8. The method of claim 7 wherein the anti-oxidant is selected from the group consisting of ascorbic acid and its salts, ascorbyl esters of fatty acids, ascorbic acid derivatives, tocopherol, tocopherol sorbate, tocopherol acetate, other esters of tocopherol, butylated hydroxy benzoic acids and their salts, 6-hydroxy-2,5,7,8-tetramethylchroman-2-carboxylic, gallic acid and its alkyl esters, uric acid and its salts and alkyl esters, sorbic acid and its salts, lipoic acid, amines, sulfhydryl compounds, dihydroxy fumaric acid and its salts, lycine pidolate, arginine pilolate, nordihydroguaiaretic acid, bioflavonoids, lysine, methionine, proline, superoxide dismutase, silymarin, tea extracts, grape skin/seed extracts, melanin, rosemary extracts and mixtures thereof.
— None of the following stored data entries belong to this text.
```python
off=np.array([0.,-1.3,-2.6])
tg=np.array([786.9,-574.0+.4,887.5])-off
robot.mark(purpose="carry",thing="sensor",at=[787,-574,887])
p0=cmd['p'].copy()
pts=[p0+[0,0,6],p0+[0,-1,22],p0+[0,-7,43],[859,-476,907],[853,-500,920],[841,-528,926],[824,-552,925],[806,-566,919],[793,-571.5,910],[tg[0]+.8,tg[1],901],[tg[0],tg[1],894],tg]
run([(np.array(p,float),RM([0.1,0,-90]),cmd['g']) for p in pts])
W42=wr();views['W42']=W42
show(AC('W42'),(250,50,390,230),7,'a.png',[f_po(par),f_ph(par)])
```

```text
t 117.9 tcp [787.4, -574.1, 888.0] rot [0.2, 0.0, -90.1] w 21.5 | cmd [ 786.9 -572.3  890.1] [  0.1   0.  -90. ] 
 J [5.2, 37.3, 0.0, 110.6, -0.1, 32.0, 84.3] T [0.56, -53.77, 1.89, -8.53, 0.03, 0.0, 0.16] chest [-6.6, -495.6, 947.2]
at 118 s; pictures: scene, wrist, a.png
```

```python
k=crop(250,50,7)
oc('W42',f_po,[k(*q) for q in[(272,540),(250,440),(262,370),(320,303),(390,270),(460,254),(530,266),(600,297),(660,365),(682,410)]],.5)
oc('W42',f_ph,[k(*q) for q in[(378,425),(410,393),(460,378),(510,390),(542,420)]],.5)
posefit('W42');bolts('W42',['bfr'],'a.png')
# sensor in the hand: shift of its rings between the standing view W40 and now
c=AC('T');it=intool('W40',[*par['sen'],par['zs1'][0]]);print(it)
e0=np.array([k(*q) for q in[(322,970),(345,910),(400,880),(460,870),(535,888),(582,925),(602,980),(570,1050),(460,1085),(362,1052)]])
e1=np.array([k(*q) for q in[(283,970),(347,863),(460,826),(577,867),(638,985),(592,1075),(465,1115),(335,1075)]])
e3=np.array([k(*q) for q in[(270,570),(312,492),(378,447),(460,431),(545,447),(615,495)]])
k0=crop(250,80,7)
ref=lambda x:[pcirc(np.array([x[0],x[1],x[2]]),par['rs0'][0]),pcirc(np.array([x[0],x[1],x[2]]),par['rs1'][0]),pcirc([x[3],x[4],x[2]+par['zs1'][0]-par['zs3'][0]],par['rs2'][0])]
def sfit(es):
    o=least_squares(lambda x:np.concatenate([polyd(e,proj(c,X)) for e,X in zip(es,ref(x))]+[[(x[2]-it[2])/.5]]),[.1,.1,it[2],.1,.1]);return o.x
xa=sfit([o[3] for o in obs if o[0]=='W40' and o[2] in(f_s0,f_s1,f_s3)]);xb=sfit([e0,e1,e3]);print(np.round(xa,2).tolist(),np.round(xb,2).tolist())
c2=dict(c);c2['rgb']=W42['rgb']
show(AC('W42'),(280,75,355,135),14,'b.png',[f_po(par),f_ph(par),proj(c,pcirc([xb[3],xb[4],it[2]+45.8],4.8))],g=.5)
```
9. The method of claim 4 wherein the treatment composition comprises a sunscreen.

10. The method of claim 9 wherein the sunscreen is selected from the group consisting of aminobenzoic acid, avobenzone, cinoxate, dioxybenzone, homosalate, menthyl anthranilate, octocrylene. octyl methoxycinnamate, octyl salicylate, oxybenzone, padimate O, phenylbenzimidazole sulfonic acid, sulisobenzone, titanium dioxide, trolamine salicylate, zinc oxide and mixtures thereof.

11. The method of claim 4 wherein the treatment composition comprises a divalent metal selected from the group consisting of magnesium, zinc, calcium and salts thereof and mixtures thereof.

12. A method to measure copper damage of hair comprising:

a) eluting a protein fragment from a hair sample with an aqueous solution;

b) extracting the proteins using a solvent;

13. A method to measure ultraviolet damage of hair comprising:

analyzing hair with MALDI-Imaging; resulting in protein fragment results.

14. A method to measure copper damage of hair comprising:

analyzing hair with MALDI-Imaging; resulting in protein fragment results.

15. A method according to claim 1 wherein the method is used to support marketing or advertising claims.